Ao ser o jornal de todos os gaúchos, ele deve falar igualmente ao dirigente empresarial e a seu empregado, aos intelectuais e aos semi-alfabetizados, aos bem informados (que tem acesso à NET, às viagens internacionais e às revistas especializadas) e aos que tem a RBS como única fonte. A alternativa para atingir este leque de leitores se encontra no modo de organizar a leitura e nos cadernos especiais. Nestes, os “contratos de leitura” solicitam como pré-requisito uma especialização.

O jornal chega ainda de madrugada aos assinantes da grande Porto Alegre, está nas bancas de revistas quando estas abrem suas portas e, ao se denominar “Zero Hora”, apresenta-se trazendo a última novidade acontecida. As notícias são da primeira hora e o leitor tem acesso a elas na sua primeira hora. Mesmo não de todo desperto ele pode “ler” a primeira e a última página e sentir-se atualizado. A estrutura é fixa e não há surpresas - o logotipo, ao alto, muda a cor do seu contorno para acompanhar o colorido das fotos (que em geral são duas). A manchete confirma o que o último noticiário do dia anterior indicou como o acontecimento. Quatro ou cinco chamadas compõem o quadro do que importa saber para sair à rua.

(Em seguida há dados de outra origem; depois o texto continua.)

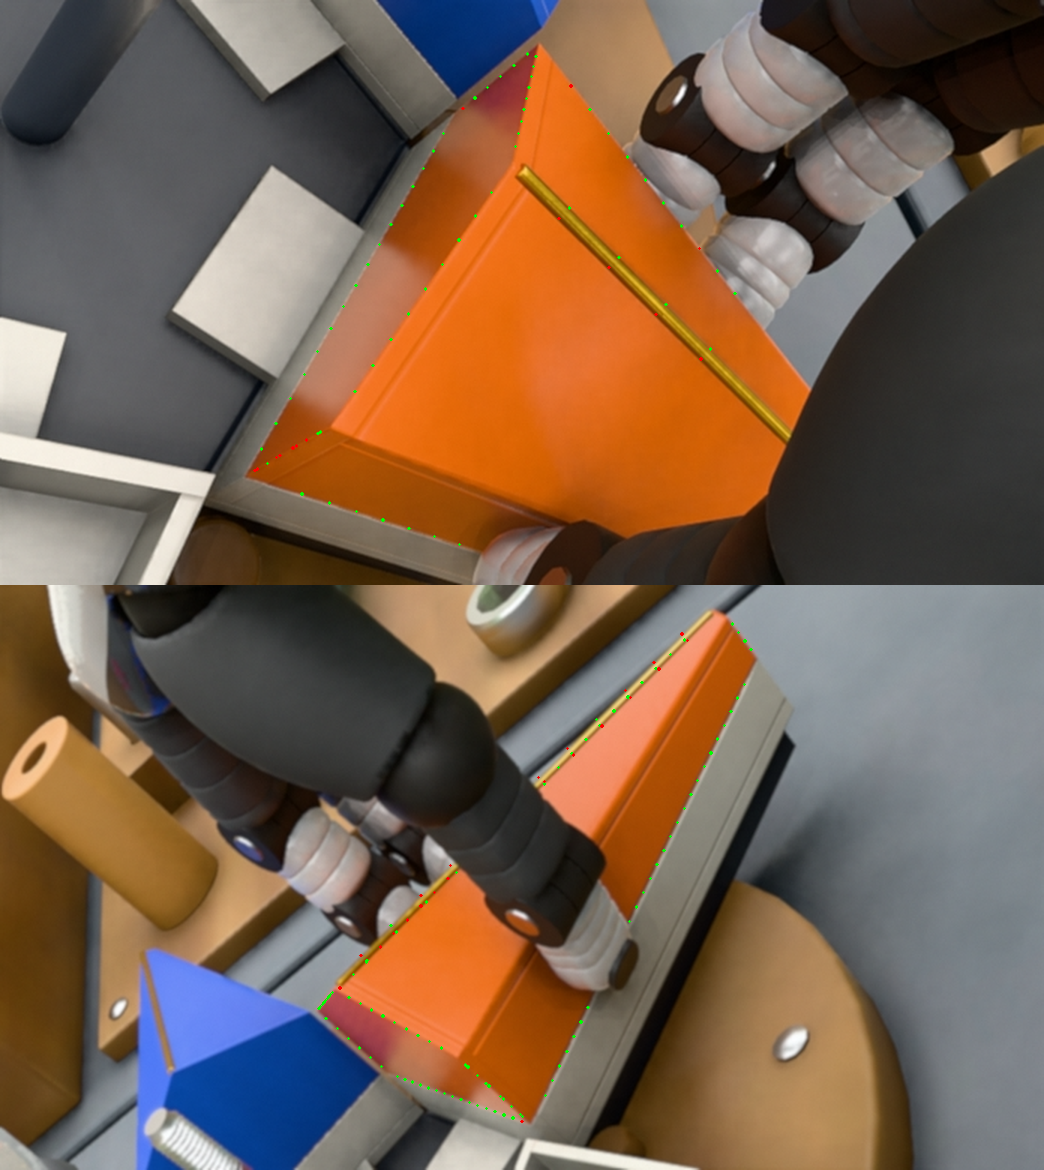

Se o jornal chegou à casa de uma família, pode ser desdobrado: o corpo principal, o Caderno ZH (com a programação cultural, os colunistas fixos, o horóscopo, a numerologia e os comentários de livros, filmes, peças de teatro, shows) e um caderno especial: na segunda, é Esporte; na terça Viagem; na quarta, Informática; na quinta, Sobre Rodas; na sexta, Gastronomia; no sábado, Vida. Na terça-feira, na quinta-feira e no domingo o jornal é acompanhado, ainda, por cadernos de anúncios classificados.

Enquanto prepara-se para sair ou está no carro, o leitor pode “ouvir” a Zero Hora, pois a programação matutina da Rádio Gaúcha lê e comenta o noticiário do dia a partir do jornal e re-entrevista as pessoas que opinaram nele ou serão chamadas para esclarecer a informação noticiada. É um caso de inversão da função complementar entre o rádio e o jornal. A agilidade noticiosa do rádio não se confirma nestes programas que são pautados pelo jornal do dia, ou seja dos acontecimentos do dia anterior. Mas também são programas de propaganda do jornal. Eles anunciam o produto que é sempre o mesmo - compre a ZH - através das notícias que poderão tornar consumível o jornal deste dia para o leitor eventual.

É importante observar que a promoção dos veículos entre si é duplamente favorável ao grupo RBS. Primeiro, o tempo/espaço do anúncio veiculado é caro; tê-los disponíveis sem custo representa, portanto, uma economia.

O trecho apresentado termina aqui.